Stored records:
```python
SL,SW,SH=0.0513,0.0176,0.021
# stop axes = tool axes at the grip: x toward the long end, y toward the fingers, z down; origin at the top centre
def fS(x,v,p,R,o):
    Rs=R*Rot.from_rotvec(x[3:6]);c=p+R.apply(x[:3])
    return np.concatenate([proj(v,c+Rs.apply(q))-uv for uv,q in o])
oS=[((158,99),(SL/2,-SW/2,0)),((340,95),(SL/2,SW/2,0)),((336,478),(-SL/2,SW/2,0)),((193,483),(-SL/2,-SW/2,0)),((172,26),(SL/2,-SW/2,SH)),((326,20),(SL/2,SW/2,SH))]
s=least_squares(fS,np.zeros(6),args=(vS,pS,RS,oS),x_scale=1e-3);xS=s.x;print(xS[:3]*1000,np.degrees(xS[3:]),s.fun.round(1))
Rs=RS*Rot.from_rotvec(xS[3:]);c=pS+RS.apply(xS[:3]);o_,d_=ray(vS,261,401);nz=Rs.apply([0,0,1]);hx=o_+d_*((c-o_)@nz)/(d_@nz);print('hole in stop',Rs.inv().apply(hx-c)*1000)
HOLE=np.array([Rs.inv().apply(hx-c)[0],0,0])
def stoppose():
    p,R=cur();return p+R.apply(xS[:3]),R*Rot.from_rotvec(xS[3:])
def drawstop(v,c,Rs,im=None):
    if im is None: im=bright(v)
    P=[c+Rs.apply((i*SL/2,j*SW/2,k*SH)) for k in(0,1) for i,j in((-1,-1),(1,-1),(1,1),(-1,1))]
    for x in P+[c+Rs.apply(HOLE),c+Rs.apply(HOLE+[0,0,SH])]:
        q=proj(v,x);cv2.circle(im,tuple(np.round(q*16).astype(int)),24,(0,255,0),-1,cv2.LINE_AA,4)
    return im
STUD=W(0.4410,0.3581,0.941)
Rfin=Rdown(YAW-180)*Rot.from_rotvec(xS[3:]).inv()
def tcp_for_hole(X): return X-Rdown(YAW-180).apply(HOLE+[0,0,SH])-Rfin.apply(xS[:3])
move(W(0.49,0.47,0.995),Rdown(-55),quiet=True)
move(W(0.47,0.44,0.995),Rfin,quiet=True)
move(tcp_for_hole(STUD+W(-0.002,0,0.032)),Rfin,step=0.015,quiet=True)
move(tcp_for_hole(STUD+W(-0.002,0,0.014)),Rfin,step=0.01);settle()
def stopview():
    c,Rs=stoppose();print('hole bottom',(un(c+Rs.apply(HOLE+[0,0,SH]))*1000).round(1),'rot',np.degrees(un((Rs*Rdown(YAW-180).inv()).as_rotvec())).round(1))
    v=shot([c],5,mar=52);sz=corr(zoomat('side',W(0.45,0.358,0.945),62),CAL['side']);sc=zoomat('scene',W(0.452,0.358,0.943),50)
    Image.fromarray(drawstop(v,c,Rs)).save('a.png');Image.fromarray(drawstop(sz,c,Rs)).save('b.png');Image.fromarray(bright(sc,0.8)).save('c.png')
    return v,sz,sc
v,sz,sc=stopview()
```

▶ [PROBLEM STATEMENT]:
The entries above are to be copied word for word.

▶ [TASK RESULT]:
```python
SL,SW,SH=0.0513,0.0176,0.021
# stop axes = tool axes at the grip: x toward the long end, y toward the fingers, z down; origin at the top centre
def fS(x,v,p,R,o):
    Rs=R*Rot.from_rotvec(x[3:6]);c=p+R.apply(x[:3])
    return np.concatenate([proj(v,c+Rs.apply(q))-uv for uv,q in o])
oS=[((158,99),(SL/2,-SW/2,0)),((340,95),(SL/2,SW/2,0)),((336,478),(-SL/2,SW/2,0)),((193,483),(-SL/2,-SW/2,0)),((172,26),(SL/2,-SW/2,SH)),((326,20),(SL/2,SW/2,SH))]
s=least_squares(fS,np.zeros(6),args=(vS,pS,RS,oS),x_scale=1e-3);xS=s.x;print(xS[:3]*1000,np.degrees(xS[3:]),s.fun.round(1))
Rs=RS*Rot.from_rotvec(xS[3:]);c=pS+RS.apply(xS[:3]);o_,d_=ray(vS,261,401);nz=Rs.apply([0,0,1]);hx=o_+d_*((c-o_)@nz)/(d_@nz);print('hole in stop',Rs.inv().apply(hx-c)*1000)
HOLE=np.array([Rs.inv().apply(hx-c)[0],0,0])
def stoppose():
    p,R=cur();return p+R.apply(xS[:3]),R*Rot.from_rotvec(xS[3:])
def drawstop(v,c,Rs,im=None):
    if im is None: im=bright(v)
    P=[c+Rs.apply((i*SL/2,j*SW/2,k*SH)) for k in(0,1) for i,j in((-1,-1),(1,-1),(1,1),(-1,1))]
    for x in P+[c+Rs.apply(HOLE),c+Rs.apply(HOLE+[0,0,SH])]:
        q=proj(v,x);cv2.circle(im,tuple(np.round(q*16).astype(int)),24,(0,255,0),-1,cv2.LINE_AA,4)
    return im
STUD=W(0.4410,0.3581,0.941)
Rfin=Rdown(YAW-180)*Rot.from_rotvec(xS[3:]).inv()
def tcp_for_hole(X): return X-Rdown(YAW-180).apply(HOLE+[0,0,SH])-Rfin.apply(xS[:3])
move(W(0.49,0.47,0.995),Rdown(-55),quiet=True)
move(W(0.47,0.44,0.995),Rfin,quiet=True)
move(tcp_for_hole(STUD+W(-0.002,0,0.032)),Rfin,step=0.015,quiet=True)
move(tcp_for_hole(STUD+W(-0.002,0,0.014)),Rfin,step=0.01);settle()
def stopview():
    c,Rs=stoppose();print('hole bottom',(un(c+Rs.apply(HOLE+[0,0,SH]))*1000).round(1),'rot',np.degrees(un((Rs*Rdown(YAW-180).inv()).as_rotvec())).round(1))
    v=shot([c],5,mar=52);sz=corr(zoomat('side',W(0.45,0.358,0.945),62),CAL['side']);sc=zoomat('scene',W(0.452,0.358,0.943),50)
    Image.fromarray(drawstop(v,c,Rs)).save('a.png');Image.fromarray(drawstop(sz,c,Rs)).save('b.png');Image.fromarray(bright(sc,0.8)).save('c.png')
    return v,sz,sc
v,sz,sc=stopview()
```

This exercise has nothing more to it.